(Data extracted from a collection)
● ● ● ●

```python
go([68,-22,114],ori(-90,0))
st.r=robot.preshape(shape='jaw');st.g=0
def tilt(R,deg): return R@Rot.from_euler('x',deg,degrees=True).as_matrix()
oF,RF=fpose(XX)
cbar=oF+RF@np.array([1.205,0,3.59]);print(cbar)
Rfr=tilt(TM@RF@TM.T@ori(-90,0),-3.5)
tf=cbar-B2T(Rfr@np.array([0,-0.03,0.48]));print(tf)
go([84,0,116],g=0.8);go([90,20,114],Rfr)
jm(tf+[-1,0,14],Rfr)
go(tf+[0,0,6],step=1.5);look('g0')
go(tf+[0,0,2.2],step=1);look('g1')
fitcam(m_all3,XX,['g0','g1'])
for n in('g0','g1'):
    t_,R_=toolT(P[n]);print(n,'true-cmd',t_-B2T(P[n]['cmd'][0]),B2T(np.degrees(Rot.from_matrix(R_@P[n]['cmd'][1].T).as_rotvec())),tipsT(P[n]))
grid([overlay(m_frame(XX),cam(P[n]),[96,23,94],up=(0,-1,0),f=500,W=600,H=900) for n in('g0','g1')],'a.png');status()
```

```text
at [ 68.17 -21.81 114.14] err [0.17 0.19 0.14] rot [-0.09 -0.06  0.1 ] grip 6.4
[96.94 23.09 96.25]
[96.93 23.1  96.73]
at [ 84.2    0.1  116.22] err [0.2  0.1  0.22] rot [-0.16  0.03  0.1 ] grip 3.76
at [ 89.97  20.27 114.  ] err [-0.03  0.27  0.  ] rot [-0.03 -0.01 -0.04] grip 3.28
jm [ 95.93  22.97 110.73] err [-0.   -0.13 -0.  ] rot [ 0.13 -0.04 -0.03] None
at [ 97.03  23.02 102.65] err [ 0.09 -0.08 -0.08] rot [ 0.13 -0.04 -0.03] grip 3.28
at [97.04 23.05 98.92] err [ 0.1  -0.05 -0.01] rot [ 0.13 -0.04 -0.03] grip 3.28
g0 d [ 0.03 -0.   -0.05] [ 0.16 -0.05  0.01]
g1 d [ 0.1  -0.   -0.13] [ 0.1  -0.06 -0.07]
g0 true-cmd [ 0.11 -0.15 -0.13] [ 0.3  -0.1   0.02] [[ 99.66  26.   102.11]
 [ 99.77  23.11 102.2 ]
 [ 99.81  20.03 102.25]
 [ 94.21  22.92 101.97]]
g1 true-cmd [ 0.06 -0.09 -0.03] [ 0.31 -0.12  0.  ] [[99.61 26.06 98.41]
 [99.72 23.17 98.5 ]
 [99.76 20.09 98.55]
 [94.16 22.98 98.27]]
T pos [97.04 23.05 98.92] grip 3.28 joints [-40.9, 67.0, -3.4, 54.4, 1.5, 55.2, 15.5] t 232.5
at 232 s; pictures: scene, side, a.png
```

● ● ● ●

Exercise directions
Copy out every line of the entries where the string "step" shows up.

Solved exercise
go(tf+[0,0,6],step=1.5);look('g0')
go(tf+[0,0,2.2],step=1);look('g1')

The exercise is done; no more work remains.